Figure 8. Signal content of gravity anomaly based on Kaula’s rule of thumb vs. sampling error (by L1-norm and L2-norm as well) according to a sampling rate, \(T\) of 10 km.
The sampling error is estimated by L1-norm and L2-norm using equation (15). The value of the sampling rate has been set to \(T=10km\), and the values of \(N\) were determined by using \(T\) as the independent variable. The resulted curves are shown in Figure 8. The maximal value of \(N\) was 0.5 according to the Nyquist criterion, which is at the distance of 20 km. The \(N=1\) abscissa is displayed on the figure by a vertical dotted line, which refers to the \(T=T=10km\) value. By any mean, signal content below \(T=10km\) appears as noise in the signal, as the corresponding frequencies are overlooked (not sampled) by the \(T=10km\) sampling rate. The omission of the signal content of the short wavelength gravity (i.e. at less than \(10km\) resolution) may particularly be relevant at mountainous regions, where the gravity may change more sharply, the gradients of the gravity are larger. Basically, omission error of the short wavelength gravity is the primer source of 100 mGal large, very localized outliers in Figure 7.

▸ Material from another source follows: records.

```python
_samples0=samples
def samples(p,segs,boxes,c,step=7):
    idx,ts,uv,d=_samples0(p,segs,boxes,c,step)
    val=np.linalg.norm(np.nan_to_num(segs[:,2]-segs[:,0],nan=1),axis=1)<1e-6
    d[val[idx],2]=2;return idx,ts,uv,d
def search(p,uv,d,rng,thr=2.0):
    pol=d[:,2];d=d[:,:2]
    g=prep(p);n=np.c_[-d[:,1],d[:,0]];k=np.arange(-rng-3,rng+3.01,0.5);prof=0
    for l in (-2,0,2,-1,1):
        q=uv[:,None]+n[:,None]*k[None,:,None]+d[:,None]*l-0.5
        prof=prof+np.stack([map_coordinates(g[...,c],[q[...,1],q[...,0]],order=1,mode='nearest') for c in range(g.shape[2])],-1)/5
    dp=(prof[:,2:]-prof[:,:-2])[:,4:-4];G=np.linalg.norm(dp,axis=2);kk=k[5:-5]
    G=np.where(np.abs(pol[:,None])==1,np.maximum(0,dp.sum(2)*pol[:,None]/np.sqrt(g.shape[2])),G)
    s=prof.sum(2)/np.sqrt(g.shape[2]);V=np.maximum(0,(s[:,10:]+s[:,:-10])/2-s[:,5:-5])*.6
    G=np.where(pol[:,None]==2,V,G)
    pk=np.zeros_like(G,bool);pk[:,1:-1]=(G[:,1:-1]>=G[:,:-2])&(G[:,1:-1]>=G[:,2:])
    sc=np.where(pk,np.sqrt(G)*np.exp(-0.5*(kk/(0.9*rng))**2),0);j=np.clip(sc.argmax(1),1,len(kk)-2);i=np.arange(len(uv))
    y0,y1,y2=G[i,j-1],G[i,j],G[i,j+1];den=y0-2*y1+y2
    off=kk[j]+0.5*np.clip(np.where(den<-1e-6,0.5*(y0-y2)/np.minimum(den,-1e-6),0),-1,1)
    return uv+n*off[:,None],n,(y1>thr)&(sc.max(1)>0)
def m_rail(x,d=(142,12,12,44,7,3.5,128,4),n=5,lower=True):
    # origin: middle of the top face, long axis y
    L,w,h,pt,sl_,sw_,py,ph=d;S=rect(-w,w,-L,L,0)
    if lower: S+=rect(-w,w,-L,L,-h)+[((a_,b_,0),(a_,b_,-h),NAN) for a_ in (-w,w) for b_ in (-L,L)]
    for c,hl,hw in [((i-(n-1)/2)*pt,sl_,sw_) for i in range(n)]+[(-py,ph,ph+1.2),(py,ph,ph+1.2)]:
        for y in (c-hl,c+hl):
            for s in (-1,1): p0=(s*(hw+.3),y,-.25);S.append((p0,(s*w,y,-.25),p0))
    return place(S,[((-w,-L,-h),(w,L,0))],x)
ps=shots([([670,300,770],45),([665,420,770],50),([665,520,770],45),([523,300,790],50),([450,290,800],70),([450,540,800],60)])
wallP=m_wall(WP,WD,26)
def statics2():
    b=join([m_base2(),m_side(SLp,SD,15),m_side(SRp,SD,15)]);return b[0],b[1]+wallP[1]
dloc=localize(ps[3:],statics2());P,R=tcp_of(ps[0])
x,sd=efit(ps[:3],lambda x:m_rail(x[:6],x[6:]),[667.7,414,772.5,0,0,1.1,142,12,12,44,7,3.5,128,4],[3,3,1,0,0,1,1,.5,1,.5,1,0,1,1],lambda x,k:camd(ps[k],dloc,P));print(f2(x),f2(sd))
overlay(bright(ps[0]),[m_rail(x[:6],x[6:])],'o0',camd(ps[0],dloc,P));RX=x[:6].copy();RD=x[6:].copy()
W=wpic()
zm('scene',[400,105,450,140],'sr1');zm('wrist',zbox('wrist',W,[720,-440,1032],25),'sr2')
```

Beyond the omission error, the commission error due to the sampling is also large: according to Figure 8, the sampling generated error reaches the signal at 28.1 km (L1-norm) and 26.8 km (L2-norm). A signal is reliable up to that point where its noise content is at least one order of magnitude smaller than the signal content, i.e. the Signal-to-Noise ratio is 10. In the case of Figure 8, this is reached at 73.8 km (L1-norm) and 70.7 km (L2-norm), so any smaller scale gravity information can be gained only quite uncertainly due to the commission error. As in an actual case both the omission and commission errors affect the solution, the gravity field with 10 km sampling may describe properly the gravity field features up to 100 km resolution only.
Summary
Sampling of continuous signals cannot be avoided for practical applications therefore sampling errors are contaminating the knowledge of the continuous signal. In order to check whether the sampling is sufficiently fine for a certain application, a simple test on the sampling rate can be performed. In this study, analytic formulation for L1-norm sampling error estimate of a periodic signal has been delivered in a closed form. Also, the L2-norm error estimate has been derived making use of a symbolic programming module of Matlab, which has not been presented here but applied for the tests. According to the results, the 5%, 1% and 0.1% errors can be reached by N=0.177, 0.078 and 0.025, equivalent to 6, 13 and 41 samples per period, respectively.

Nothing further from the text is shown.